Убегая от мучительного выбора между сыном и всем миром, она попала на остров, где даже Дьявол не смог бы отыскать её душу в плотном радиоактивном тумане.
Данс сложил на груди руки и провожал взглядом подвыпившего чудака, пока тот не скрылся в толпе гуляк. Чтобы разрядить обстановку, да и отогреться, Нора ухватила своего напарника за локоть и повела к бару, всё же не переставая улыбаться.
– Так, я отказываюсь танцевать с тобой, пока не выпью. Думаю, ты тоже. Прочь оковы стеснения! – воскликнула она, усаживаясь на единственное свободное место у барной стойки. Данс предпочёл встать рядом и не проверять одноногий стул на прочность.
Митч принял заказ на две порции виски и потянулся за стаканами. Довоенная бутылка, пользуясь популярностью чуть меньше его фирменного самогона, не покидала своё место на стойке.

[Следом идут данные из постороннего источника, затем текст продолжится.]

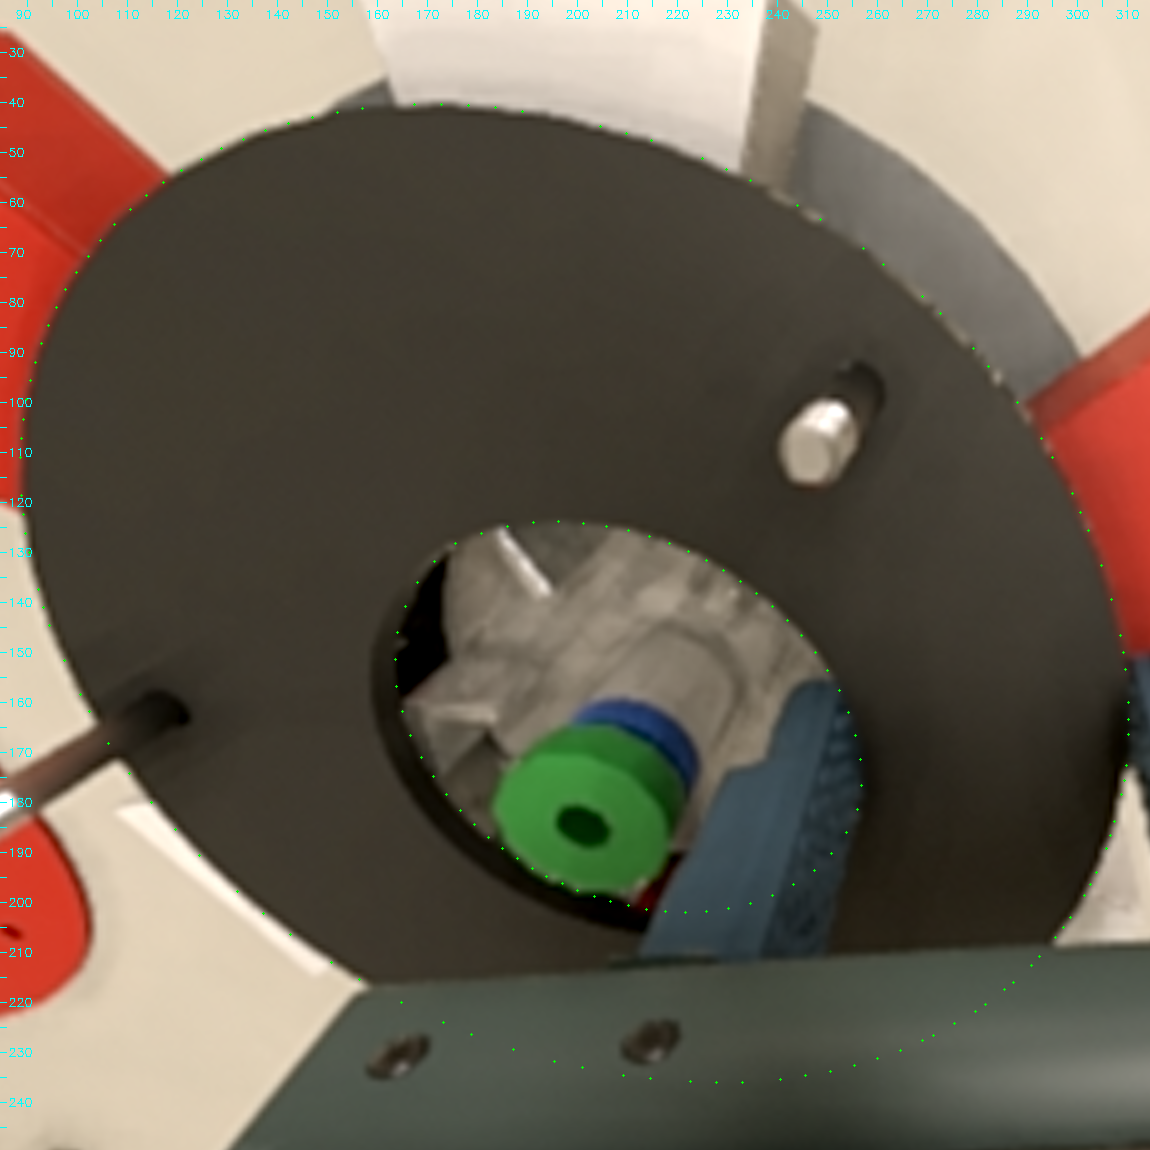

– Наверное, вас постоянно о чём-то просят, раз отваживаетесь по острову свободно бродить, – как любой бармен, Митч не стеснялся, а говорил прямо и очень громко. – Вот и у меня давно горит довольно личная просьба: не могли бы вы по пути проведать моего дядюшку Кена в туристическом центре? Я волнуюсь за него.
Нора слушала его, чуть приоткрыв рот.
– Он живёт там один?
– Да, мэм, – Митч невесело скривил губы, – из гордости не желает перебираться в город. Однако он не старик в беде, о нет. Поосторожнее на его территории: там полно ловушек и турелей.
– Обязательно проведаем его, даю слово, – Данс даже будучи навеселе всегда звучал по-деловому прямо.
Митч, довольный разговором, отлучился к следующему клиенту. Звякали стаканы и тарелки, гости бара «Последний приют» громко и не всегда цензурно обсуждали последнюю рыбалку, вести из близлежащих лесов и, конечно, «Танец капитанов» в исполнении новеньких. Данс в присутствии посторонних держался вновь холодно и больше напоминал машину, чем человека. Чтобы прогнать гнетущие ассоциации, Нора невольно прислушалась к разговорам, желая просто расслабиться в обществе обычных людей, взглядом же гипнотизируя пустые бутылки на противоположной стене.